En homenaje a Cané y a Jacques, una digresión si se me permite. El filósofo peronista José Pablo Feinmann cuestiona que «Juvenilia» haya sido un libro de lectura obligatoria en los colegios secundarios. Se pregunta por qué los mismos que impusieron «Juvenilia» después protestaron porque el peronismo impuso «La razón de mi vida». Como para completar su luminoso razonamiento, Feinmann acusa a Cané y a su libro de ser los responsables de «La noche de los lápices», la matanza por parte de sicarios de la dictadura militar de un grupo de estudiantes secundarios en La Plata. ¿Cómo es posible comparar un libro muy bien escrito con un plagio servil y rastrero? ¿Qué respuesta merece el señor Feinmann? Se me ocurren muchas, pero las resumiría en una exclusiva consideración: sólo a un peronista se le puede ocurrir una reflexión de ese tipo.
Volvamos a lo importante. Para los gobiernos de la segunda mitad del siglo XIX, la educación era una cosa seria. Los mejores recursos se destinaban a ella. La lucha contra la ignorancia era una causa nacional. Se trataba de educar a la elite dirigente, pero el programa alcanzaba a todos. Educar al soberano, como decía Sarmiento, incluía en primer lugar a los sectores populares, los beneficiarios inmediatos del saber. Para 1865, los hijos de los ricos sabían adónde ir a estudiar. Siempre lo habían sabido. Ahora el esfuerzo era asegurar la educación para todos. Y el «para todos» incluía en primer lugar a las clases populares.

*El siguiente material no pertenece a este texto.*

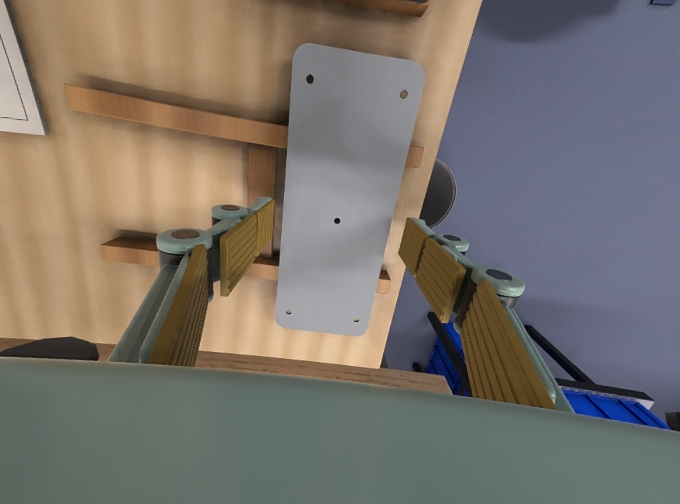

Amadeo Jacques en la dirección del Colegio Nacional de Buenos Aires probaba que el gobierno estaba decidido a que los estudiantes se instruyesen con los contenidos más avanzados de su tiempo. Los capítulos más entrañables de «Juvenilia» son los que refieren a la relación de los estudiantes con ese profesor, lúcido, cascarrabias y exigente. Hay un capítulo en donde relata una clase en la que Jacques estaba particularmente inspirado. Los alumnos lo escuchaban como hipnotizados. En cierto momento, sonó la campana. La clase había terminado. Sin embargo, Jacques seguía hablando. Uno de los muchachos se acercó disimuladamente a la puerta y la cerró. Nadie se movió de sus bancos.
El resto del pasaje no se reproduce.